Bouteille de rhum
Chapitre 1 : dans lequel on voit l’auteur visiter l’Institut national de l’audiovisuel en se glissant dans une file d’étudiants (master inasup). (Première partie).
Il fallait s’y attendre : ici, pas de parquets grinçants, pas de portes aux gonds de la taille d’une bouteille de rhum, pas d’épaves magnifiques, pas de reliures pleines peaux, pas de verni virant au jaune paille, pas de clercs à la démarche feutrée, pas de Bartleby, pas de hautes étagères d’où sort un fanal, pas de rumeur de chariots à roulettes tout au fond d’un couloir, pas non plus de larges bobines contenues dans des boîtiers marqués d’une étiquette, prestigieuse parce qu’à moitié rongée.
Le visiteur s’y retrouve tout de même, juste avant de passer une vaste et hospitalière porte tambour (si généreuse, en vérité, on pourrait y séjourner : un appartement parisien y tiendrait à l’aise, tournant sur son axe, histoire de suivre la course du soleil et se griser un peu) : il s’y retrouve, grâce à de judicieux panneaux, évoquant le schéma électrique et le plan d’évacuation en cas d’incendie (en moins urgent).
L’incendie, d’ailleurs : plus que le Déluge, il semble avoir préoccupé les organisateurs des lieux, pompiers, architectes et conservateurs tous unis dans le souci de ne rien perdre (et pourtant, le Déluge se montre parfois bien plus ravageur que les flammes, le Déluge historique en tout cas, dont la crue de 1910 est une réplique en forme de parodie : après tout, il avait trouvé le moyen de noyer les poissons).
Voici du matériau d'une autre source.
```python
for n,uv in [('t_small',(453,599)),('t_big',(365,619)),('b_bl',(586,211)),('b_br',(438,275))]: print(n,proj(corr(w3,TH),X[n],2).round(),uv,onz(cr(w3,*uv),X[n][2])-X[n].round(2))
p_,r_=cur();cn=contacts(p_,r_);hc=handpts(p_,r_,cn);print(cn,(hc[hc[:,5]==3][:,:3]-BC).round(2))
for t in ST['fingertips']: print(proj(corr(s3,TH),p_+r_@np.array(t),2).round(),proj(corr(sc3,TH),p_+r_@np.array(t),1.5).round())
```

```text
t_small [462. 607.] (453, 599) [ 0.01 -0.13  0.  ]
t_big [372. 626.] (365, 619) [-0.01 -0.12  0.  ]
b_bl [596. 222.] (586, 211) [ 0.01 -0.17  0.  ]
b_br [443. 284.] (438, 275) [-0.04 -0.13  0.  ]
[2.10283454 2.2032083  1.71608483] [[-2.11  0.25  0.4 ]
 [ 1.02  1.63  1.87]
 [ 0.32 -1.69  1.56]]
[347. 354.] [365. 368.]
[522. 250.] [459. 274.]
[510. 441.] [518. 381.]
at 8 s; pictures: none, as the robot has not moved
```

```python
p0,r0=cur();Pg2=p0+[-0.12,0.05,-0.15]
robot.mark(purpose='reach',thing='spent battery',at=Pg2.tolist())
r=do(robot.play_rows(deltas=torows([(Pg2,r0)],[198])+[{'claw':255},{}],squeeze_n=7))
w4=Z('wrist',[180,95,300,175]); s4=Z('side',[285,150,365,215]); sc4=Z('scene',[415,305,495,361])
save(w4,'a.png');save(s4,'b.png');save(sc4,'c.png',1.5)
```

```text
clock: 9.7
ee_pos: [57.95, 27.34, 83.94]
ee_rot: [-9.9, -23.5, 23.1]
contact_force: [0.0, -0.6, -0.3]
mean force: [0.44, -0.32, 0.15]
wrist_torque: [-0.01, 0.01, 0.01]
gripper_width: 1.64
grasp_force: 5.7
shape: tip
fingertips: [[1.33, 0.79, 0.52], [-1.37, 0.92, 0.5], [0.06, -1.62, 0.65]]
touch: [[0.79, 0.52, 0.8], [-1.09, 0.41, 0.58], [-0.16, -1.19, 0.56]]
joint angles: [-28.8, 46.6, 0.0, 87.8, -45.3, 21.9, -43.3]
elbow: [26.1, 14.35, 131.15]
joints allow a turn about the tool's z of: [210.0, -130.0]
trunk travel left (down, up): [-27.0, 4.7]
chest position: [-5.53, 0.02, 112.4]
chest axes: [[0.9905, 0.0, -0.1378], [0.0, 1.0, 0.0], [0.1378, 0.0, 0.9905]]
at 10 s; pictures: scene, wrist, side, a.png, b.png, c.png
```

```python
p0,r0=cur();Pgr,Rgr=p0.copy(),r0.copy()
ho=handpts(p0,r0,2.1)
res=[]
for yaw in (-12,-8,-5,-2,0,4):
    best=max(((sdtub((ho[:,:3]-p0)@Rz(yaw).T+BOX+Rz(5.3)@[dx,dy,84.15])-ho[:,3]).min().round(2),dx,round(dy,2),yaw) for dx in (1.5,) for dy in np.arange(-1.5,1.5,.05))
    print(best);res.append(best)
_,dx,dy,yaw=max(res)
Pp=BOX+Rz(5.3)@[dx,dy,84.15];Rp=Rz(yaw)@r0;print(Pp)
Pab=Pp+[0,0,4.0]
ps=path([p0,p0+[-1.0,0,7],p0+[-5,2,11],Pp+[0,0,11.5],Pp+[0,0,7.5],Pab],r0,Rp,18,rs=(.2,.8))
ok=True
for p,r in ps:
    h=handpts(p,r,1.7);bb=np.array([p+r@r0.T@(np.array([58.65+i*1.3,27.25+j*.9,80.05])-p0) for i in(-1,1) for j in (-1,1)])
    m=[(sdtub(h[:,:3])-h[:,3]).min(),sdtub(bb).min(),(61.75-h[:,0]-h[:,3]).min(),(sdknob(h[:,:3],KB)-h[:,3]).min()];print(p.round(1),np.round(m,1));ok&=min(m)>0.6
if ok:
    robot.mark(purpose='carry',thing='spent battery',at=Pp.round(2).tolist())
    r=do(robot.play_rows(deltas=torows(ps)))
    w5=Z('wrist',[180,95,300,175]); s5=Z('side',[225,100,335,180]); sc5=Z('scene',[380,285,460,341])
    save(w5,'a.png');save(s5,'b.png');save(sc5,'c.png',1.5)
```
Toutes ces bouteilles ne servent d’ailleurs pas à noyer l’incendie sous l’eau, ce qui serait le meilleur moyen de chasser catastrophiquement la catastrophe – non, elles sont là pour absorber le plus vite possible, d’après je ne sais quelle formule chimique, la totalité de l’oxygène ambiant : les flammes, alors, cessent d’être flammes pour devenir spectres de spectres ; mais s’il traîne une souris sous les meubles, elle paye de sa vie son audace (de toute façon, il n’y a rien à manger pour elle).